ON PETITION FOR WRIT OF CERTIORARI TO THE COURT OF APPEAL OF CALIFORNIA, SIXTH APPELLATE DISTRICT
The petition for a writ of certiorari is denied.
Statement of JUSTICE SOTOMAYOR respecting the denial of certiorari.
The Double Jeopardy Clause of the Fifth Amendment provides that "[n]o person shall . . . be subject for the same offence to be twice put in jeopardy of life or limb." "[A]ny ruling that the prosecution's proof is insufficient to establish criminal liability for an offense" is therefore "a bar to a subsequent prosecution for the same offense." McElrath v. Georgia, 601 U.S. 87, 94 (2024) (internal quotation marks omitted). This case raises an important question about whether California's approach to construing trial court dismissals under Cal.
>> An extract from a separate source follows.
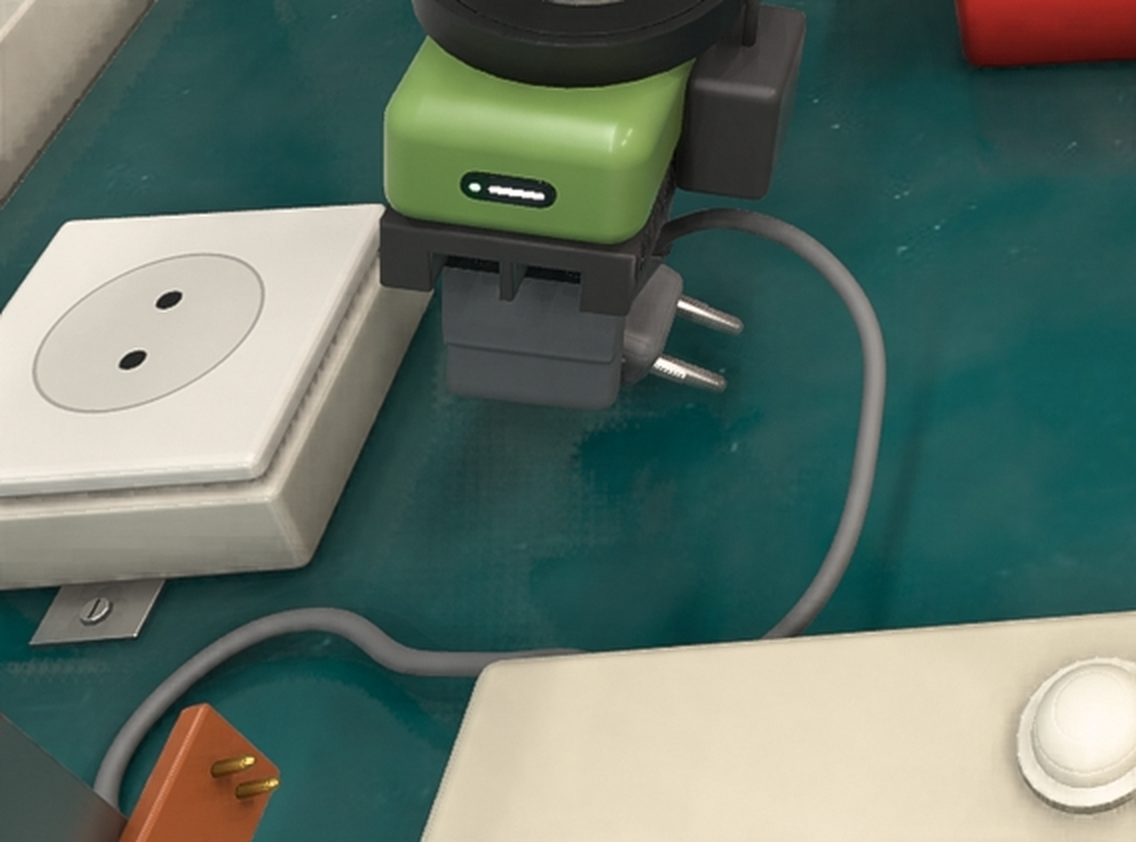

Penal Code Ann. §1385(a) (Cum. Supp. 2025) as acquittals comports with the Double Jeopardy Clause. I nevertheless concur in the Court's denial of certiorari today because the California Supreme Court should first address this question in light of this Court's more recent double jeopardy precedent.
I
In 1992, California charged Kevin Woodward with the murder of Laurie Houts. At the time, Woodward lived with Houts's boyfriend, Brent Fulmer. In support of the murder charge, the State alleged that Woodward displayed possessive behavior toward his roommate and that he became jealous when Fulmer began spending time with Houts. The State's physical evidence tying Woodward to the crime included two latent fingerprints on the outside of Houts's car and fibers resembling Woodward's sweatpants, collected from the rope used to strangle Houts.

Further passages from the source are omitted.